Аббат Никифор уходил, задумчиво покачивая головой.
— Скверная критская школа, — бормотал он. — Давно пора пресечь их деятельность. Ах, боже, какая ересь… этот Папанастасий… и Пападианос… У них не картины, а идолы, проклятые идолы… — выкрикивал Никифор, взмахивая больными руками. — Да, да… идолы…
1936
Офир[66]
© Перевод Н. Аросевой
На площади Св. Марка вряд ли кто оглянулся, когда стражники вели старика к дожу. Старик был оборван и грязен, и можно было подумать, что это какой-нибудь портовый воришка.
— Этот человек, — доложил podesta vicegerente[67], остановившись перед троном дожа, — заявляет, что зовут его Джованни Фиальго и что он купец из Лиссабона; он утверждает, будто был владельцем судна и его со всем экипажем и грузом захватили в плен алжирские пираты; далее он показывает, что ему удалось бежать с галеры и что он может оказать большую услугу Венецианской республике, а какую именно — он может сообщить лишь самому его милости дожу.
Старый дож пристально разглядывал взлохмаченного старика своими птичьими глазками.
— Итак, — молвил он наконец, — ты говоришь, что работал на галере?
Схваченный вместо ответа обнажил грязные щиколотки; они опухли от оков.
— А на спине, — добавил он, — сплошные шрамы, ваша милость. Если желаете, я покажу вам…
— Нет, нет, — поспешно отказался дож. — Не надо. Что хотел ты поведать нам?
Оборванный старик поднял голову.
— Дайте мне судно, ваша милость, — ясным голосом проговорил он, — и я приведу его в Офир, страну золота.
— В Офир… — пробормотал дож. — Ты нашел Офир?
— Нашел, — ответил старик, — пробыл там девять месяцев, ибо нужно было чинить корабль.
Дож переглянулся со своим ученым советником, епископом Порденонским.
— Где же находится Офир? — спросил он старого купца.
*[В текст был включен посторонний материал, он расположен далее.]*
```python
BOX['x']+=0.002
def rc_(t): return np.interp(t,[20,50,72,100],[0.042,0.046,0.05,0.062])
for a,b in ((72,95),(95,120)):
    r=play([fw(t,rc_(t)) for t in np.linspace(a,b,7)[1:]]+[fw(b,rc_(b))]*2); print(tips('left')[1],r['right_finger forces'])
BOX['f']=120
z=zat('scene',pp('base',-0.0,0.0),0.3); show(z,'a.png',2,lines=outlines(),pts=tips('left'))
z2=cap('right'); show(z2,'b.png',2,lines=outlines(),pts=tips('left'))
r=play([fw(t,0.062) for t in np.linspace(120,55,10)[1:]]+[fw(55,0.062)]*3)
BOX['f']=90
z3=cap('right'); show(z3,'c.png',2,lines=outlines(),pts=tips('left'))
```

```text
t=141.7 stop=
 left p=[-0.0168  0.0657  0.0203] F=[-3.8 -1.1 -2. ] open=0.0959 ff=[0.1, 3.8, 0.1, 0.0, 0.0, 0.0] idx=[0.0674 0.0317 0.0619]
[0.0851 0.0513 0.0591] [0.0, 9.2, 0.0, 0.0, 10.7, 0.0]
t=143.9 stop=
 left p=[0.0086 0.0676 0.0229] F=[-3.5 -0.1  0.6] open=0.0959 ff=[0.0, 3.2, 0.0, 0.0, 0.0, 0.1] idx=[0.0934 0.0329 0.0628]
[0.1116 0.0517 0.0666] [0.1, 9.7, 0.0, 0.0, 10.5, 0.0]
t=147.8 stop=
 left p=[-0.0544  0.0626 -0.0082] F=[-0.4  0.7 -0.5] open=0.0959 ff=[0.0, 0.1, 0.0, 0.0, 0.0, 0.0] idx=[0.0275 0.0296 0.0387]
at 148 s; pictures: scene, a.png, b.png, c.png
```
— В трех месяцах пути отсюда, — ответил тот. — Надо обогнуть Африку, а затем плыть на полночь.
Епископ Порденонский настороженно подался вперед.
— Разве Офир на берегу моря?
— Нет. Офир лежит в девяти днях пути от морского побережья и простирается вокруг великого озера, синего, как сапфир.
Епископ Порденонский слегка кивнул.
— Но как же вы попали в глубь страны? — спросил дож. — Говорят, Офир, отделяют от моря непроходимые горы и пустыни.
— Да, — сказал корабельщик Фиальго, — в Офир нет путей. Пустыня кишит львами, а горы — хрустальные и гладкие, как муранское стекло[68].